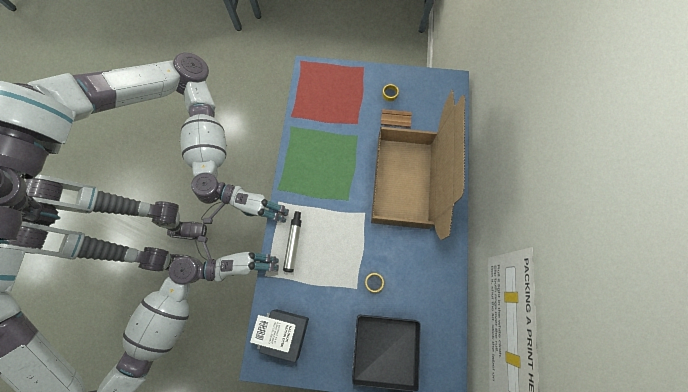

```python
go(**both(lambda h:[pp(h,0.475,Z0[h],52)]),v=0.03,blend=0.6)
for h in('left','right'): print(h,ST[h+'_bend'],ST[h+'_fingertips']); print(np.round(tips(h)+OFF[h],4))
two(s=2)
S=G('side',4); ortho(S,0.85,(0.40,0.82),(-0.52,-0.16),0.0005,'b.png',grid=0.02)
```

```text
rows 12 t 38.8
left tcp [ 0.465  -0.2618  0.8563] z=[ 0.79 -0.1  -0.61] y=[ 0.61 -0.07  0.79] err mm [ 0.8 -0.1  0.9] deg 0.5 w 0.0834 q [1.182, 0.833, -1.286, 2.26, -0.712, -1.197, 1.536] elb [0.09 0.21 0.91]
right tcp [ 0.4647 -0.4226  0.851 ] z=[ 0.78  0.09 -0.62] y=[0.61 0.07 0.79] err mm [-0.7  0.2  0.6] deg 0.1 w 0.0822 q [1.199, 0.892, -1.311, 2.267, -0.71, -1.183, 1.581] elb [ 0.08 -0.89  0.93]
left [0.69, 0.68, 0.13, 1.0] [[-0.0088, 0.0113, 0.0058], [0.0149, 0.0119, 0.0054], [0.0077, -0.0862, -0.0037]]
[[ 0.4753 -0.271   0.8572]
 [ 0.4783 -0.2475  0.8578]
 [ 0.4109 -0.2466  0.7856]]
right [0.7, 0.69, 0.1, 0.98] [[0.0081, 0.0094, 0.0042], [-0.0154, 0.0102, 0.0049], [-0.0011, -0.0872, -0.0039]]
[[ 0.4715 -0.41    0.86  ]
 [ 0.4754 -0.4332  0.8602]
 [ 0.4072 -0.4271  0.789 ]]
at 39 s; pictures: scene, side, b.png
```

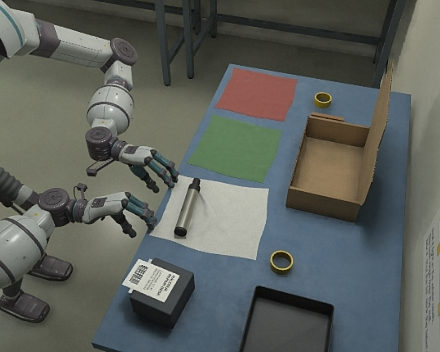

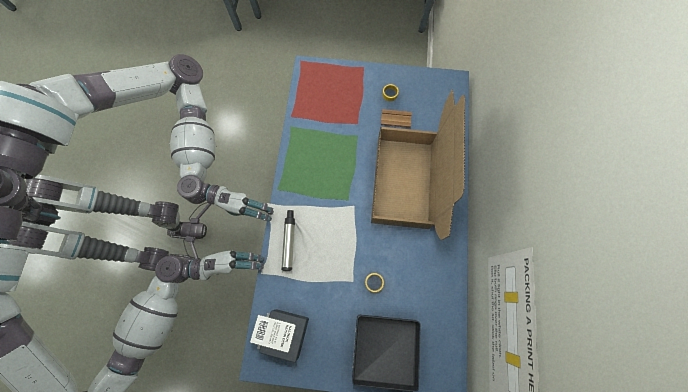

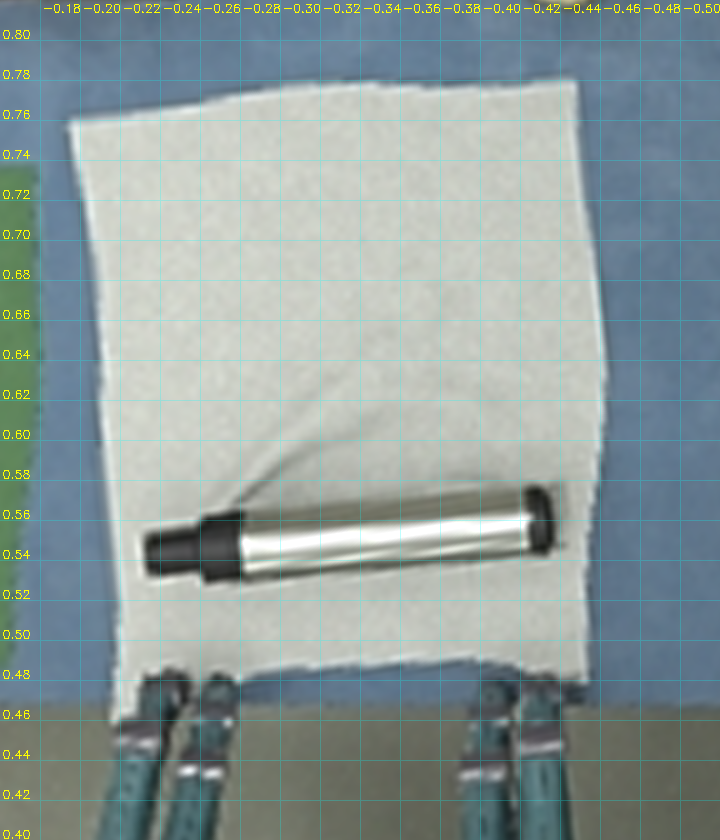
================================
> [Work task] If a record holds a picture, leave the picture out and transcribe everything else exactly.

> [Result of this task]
```python
go(**both(lambda h:[pp(h,0.475,Z0[h],52)]),v=0.03,blend=0.6)
for h in('left','right'): print(h,ST[h+'_bend'],ST[h+'_fingertips']); print(np.round(tips(h)+OFF[h],4))
two(s=2)
S=G('side',4); ortho(S,0.85,(0.40,0.82),(-0.52,-0.16),0.0005,'b.png',grid=0.02)
```

```text
rows 12 t 38.8
left tcp [ 0.465  -0.2618  0.8563] z=[ 0.79 -0.1  -0.61] y=[ 0.61 -0.07  0.79] err mm [ 0.8 -0.1  0.9] deg 0.5 w 0.0834 q [1.182, 0.833, -1.286, 2.26, -0.712, -1.197, 1.536] elb [0.09 0.21 0.91]
right tcp [ 0.4647 -0.4226  0.851 ] z=[ 0.78  0.09 -0.62] y=[0.61 0.07 0.79] err mm [-0.7  0.2  0.6] deg 0.1 w 0.0822 q [1.199, 0.892, -1.311, 2.267, -0.71, -1.183, 1.581] elb [ 0.08 -0.89  0.93]
left [0.69, 0.68, 0.13, 1.0] [[-0.0088, 0.0113, 0.0058], [0.0149, 0.0119, 0.0054], [0.0077, -0.0862, -0.0037]]
[[ 0.4753 -0.271   0.8572]
 [ 0.4783 -0.2475  0.8578]
 [ 0.4109 -0.2466  0.7856]]
right [0.7, 0.69, 0.1, 0.98] [[0.0081, 0.0094, 0.0042], [-0.0154, 0.0102, 0.0049], [-0.0011, -0.0872, -0.0039]]
[[ 0.4715 -0.41    0.86  ]
 [ 0.4754 -0.4332  0.8602]
 [ 0.4072 -0.4271  0.789 ]]
at 39 s; pictures: scene, side, b.png
```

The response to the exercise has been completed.